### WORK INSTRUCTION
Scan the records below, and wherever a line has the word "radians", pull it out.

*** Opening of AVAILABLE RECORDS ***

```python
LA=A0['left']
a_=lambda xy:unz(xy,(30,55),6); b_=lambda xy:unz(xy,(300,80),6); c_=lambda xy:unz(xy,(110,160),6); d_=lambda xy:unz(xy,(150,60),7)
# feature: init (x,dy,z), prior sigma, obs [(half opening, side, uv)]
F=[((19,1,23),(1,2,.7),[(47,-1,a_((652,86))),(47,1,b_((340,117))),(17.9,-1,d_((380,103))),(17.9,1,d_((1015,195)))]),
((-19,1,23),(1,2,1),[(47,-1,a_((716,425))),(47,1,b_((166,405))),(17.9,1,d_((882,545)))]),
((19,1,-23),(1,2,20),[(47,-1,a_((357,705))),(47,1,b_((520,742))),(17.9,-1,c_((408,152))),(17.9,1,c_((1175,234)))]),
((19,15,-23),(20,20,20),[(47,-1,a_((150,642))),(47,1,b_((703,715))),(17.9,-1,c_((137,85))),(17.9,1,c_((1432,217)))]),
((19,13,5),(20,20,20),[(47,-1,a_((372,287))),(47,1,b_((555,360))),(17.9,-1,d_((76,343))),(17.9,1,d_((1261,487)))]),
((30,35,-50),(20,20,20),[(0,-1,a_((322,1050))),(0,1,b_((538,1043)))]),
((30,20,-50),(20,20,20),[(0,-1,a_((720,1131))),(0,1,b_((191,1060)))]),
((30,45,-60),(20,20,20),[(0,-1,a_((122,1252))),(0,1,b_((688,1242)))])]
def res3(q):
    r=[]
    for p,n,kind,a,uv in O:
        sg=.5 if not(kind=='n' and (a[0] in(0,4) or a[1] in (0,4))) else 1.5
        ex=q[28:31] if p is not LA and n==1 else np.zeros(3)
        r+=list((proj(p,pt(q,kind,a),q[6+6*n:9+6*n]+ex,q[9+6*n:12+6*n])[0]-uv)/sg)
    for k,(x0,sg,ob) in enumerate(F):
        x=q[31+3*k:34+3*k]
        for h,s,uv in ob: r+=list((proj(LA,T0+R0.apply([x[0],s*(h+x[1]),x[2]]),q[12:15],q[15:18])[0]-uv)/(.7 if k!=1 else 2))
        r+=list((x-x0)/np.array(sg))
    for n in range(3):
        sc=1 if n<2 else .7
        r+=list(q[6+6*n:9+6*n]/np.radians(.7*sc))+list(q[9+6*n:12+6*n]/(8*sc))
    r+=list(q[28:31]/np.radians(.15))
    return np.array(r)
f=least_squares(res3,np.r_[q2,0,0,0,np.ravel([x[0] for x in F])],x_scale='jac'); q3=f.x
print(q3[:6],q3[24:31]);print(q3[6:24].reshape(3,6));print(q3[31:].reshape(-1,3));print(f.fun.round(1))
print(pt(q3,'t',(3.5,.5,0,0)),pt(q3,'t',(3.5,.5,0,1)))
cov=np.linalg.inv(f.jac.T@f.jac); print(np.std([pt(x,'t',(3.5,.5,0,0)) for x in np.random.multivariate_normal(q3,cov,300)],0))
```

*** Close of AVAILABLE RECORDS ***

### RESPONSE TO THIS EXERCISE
        r+=list(q[6+6*n:9+6*n]/np.radians(.7*sc))+list(q[9+6*n:12+6*n]/(8*sc))
    r+=list(q[28:31]/np.radians(.15))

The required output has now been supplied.